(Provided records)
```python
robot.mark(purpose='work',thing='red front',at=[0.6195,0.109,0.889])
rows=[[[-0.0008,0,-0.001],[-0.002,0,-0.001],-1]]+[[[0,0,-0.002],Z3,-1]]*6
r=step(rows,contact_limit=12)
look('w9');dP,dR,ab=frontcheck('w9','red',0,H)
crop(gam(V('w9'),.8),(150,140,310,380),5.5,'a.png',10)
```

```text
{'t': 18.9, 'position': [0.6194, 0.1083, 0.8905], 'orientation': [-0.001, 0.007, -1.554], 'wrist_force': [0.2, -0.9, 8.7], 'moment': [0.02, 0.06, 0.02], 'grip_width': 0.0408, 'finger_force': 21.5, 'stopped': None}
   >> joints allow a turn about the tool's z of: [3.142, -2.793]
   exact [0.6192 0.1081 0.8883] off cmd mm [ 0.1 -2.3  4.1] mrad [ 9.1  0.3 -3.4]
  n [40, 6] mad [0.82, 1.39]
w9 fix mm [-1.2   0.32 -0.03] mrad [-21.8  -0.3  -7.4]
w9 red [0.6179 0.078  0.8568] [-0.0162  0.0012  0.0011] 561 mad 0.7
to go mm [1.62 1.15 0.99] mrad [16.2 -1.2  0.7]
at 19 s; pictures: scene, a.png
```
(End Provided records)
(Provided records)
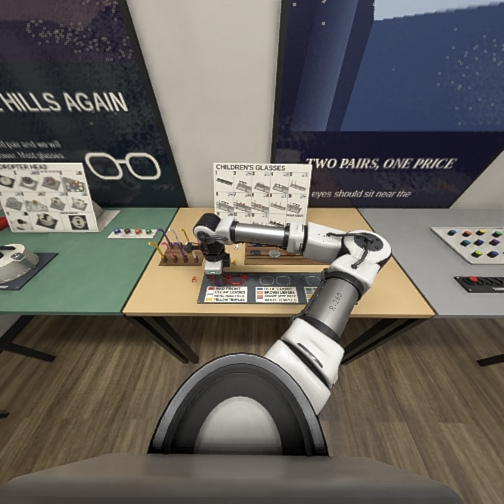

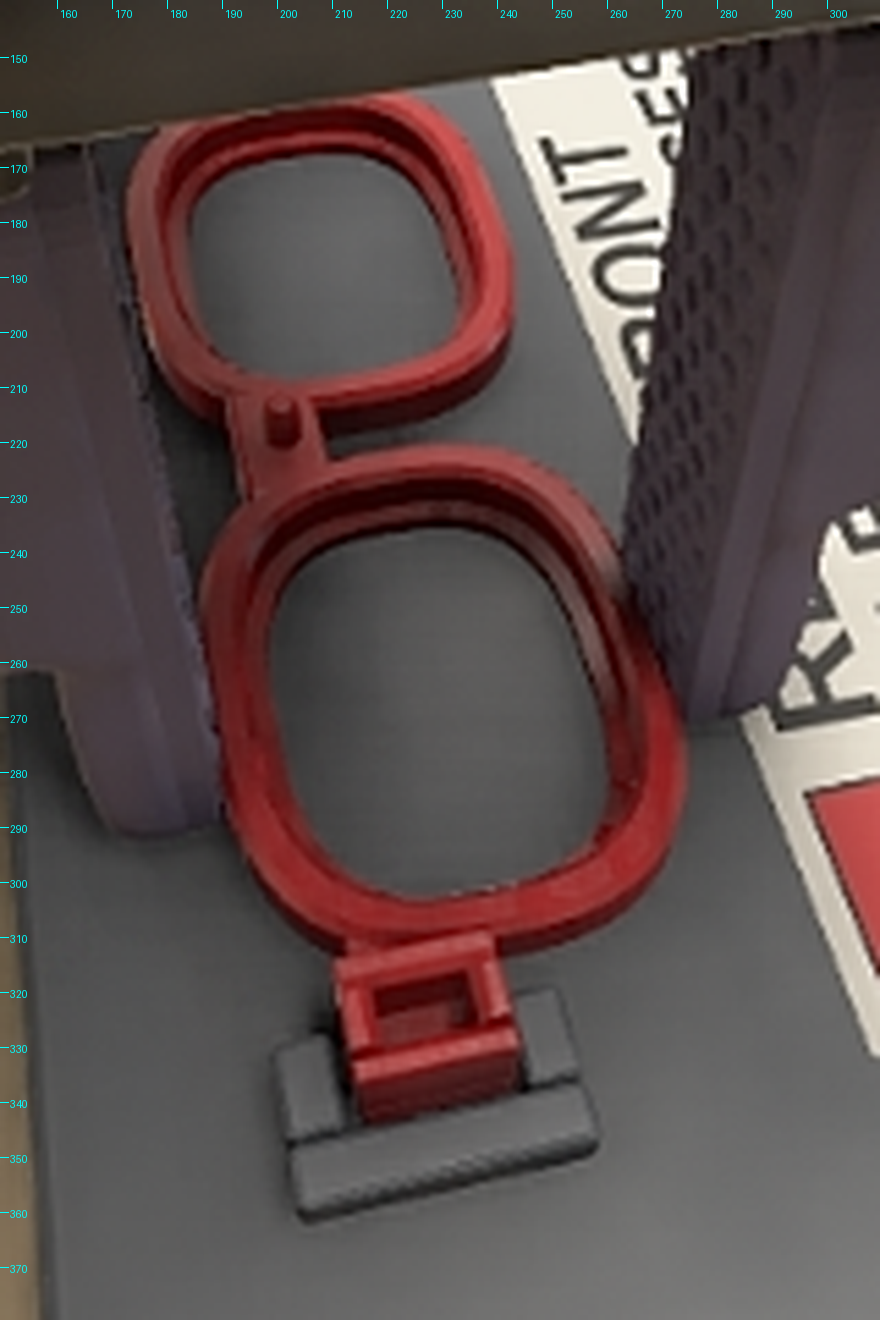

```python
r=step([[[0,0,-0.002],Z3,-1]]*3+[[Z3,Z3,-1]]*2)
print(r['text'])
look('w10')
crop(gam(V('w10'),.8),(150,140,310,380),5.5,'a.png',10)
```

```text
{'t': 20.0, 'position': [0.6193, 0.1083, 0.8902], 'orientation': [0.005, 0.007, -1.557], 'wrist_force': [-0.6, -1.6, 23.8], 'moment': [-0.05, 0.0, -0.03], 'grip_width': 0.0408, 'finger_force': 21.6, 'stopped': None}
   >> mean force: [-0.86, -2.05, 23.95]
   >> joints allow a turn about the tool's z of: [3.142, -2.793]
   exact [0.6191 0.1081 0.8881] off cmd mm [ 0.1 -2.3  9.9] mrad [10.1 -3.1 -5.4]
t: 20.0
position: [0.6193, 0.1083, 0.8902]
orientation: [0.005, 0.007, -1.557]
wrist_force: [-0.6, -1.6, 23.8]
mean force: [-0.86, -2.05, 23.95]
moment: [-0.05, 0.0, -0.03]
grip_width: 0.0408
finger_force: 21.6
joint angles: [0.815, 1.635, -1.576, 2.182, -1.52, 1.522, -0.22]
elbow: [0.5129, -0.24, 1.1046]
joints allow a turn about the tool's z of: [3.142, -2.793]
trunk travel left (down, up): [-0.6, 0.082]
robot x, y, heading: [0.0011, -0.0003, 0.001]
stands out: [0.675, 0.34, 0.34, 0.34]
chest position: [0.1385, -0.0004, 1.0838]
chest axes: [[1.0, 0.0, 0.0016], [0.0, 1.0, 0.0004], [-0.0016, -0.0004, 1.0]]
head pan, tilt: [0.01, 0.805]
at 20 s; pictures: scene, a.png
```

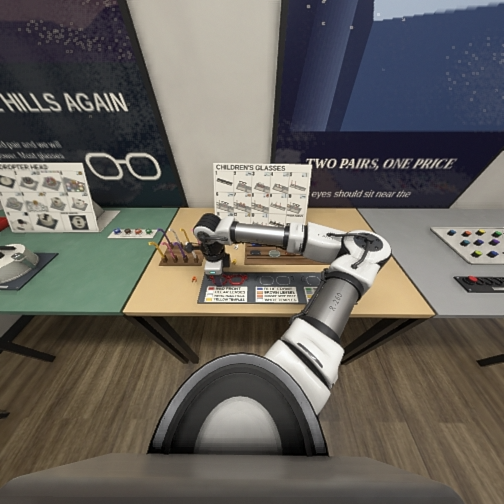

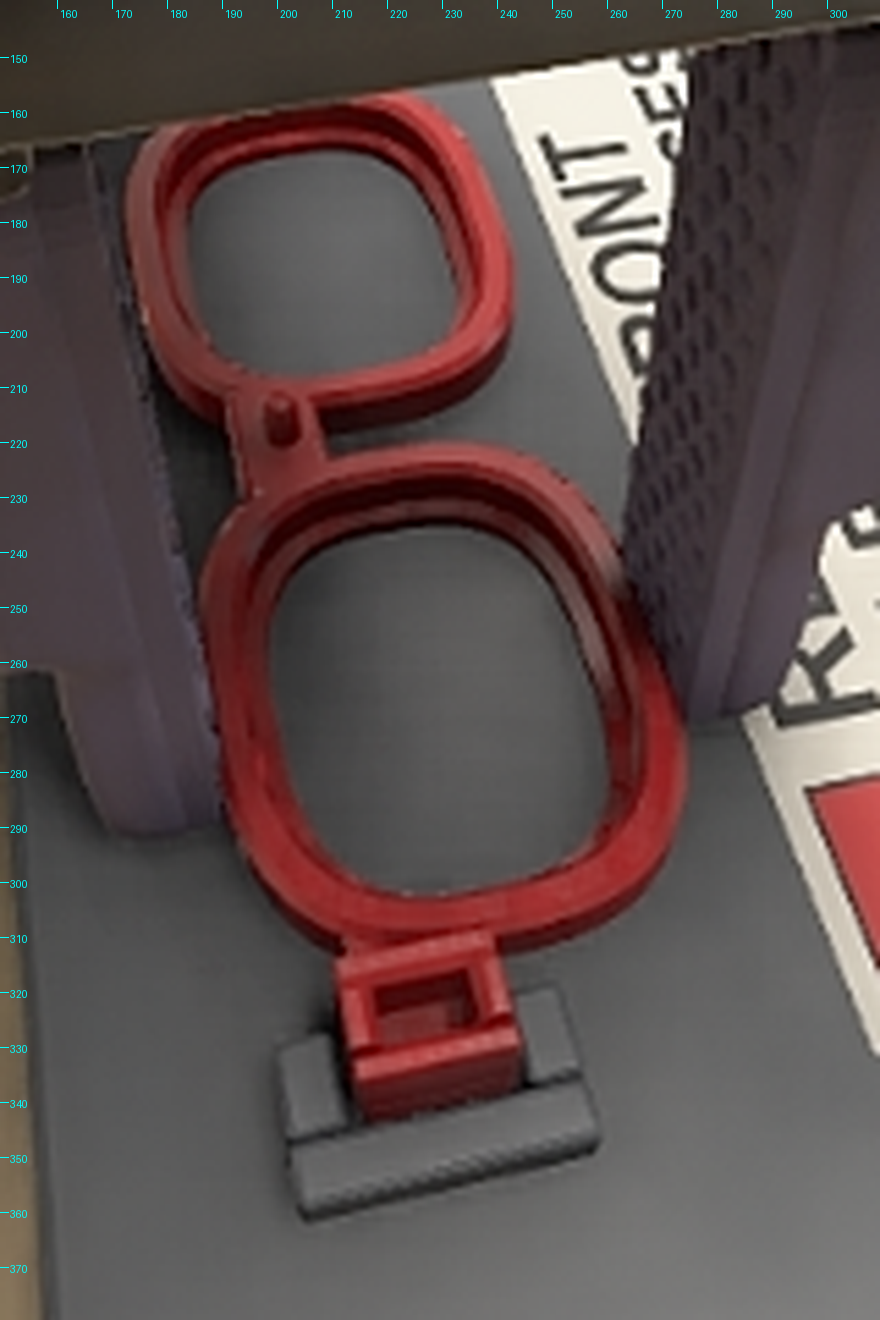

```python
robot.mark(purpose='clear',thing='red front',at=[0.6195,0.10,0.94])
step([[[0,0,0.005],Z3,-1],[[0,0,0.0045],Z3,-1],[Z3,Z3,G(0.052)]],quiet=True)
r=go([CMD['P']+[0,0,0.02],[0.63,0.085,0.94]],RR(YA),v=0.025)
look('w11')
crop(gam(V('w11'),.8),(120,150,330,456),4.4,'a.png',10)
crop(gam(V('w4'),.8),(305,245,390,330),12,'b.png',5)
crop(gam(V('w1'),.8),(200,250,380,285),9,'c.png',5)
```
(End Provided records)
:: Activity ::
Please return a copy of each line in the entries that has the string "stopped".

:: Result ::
{'t': 18.9, 'position': [0.6194, 0.1083, 0.8905], 'orientation': [-0.001, 0.007, -1.554], 'wrist_force': [0.2, -0.9, 8.7], 'moment': [0.02, 0.06, 0.02], 'grip_width': 0.0408, 'finger_force': 21.5, 'stopped': None}
{'t': 20.0, 'position': [0.6193, 0.1083, 0.8902], 'orientation': [0.005, 0.007, -1.557], 'wrist_force': [-0.6, -1.6, 23.8], 'moment': [-0.05, 0.0, -0.03], 'grip_width': 0.0408, 'finger_force': 21.6, 'stopped': None}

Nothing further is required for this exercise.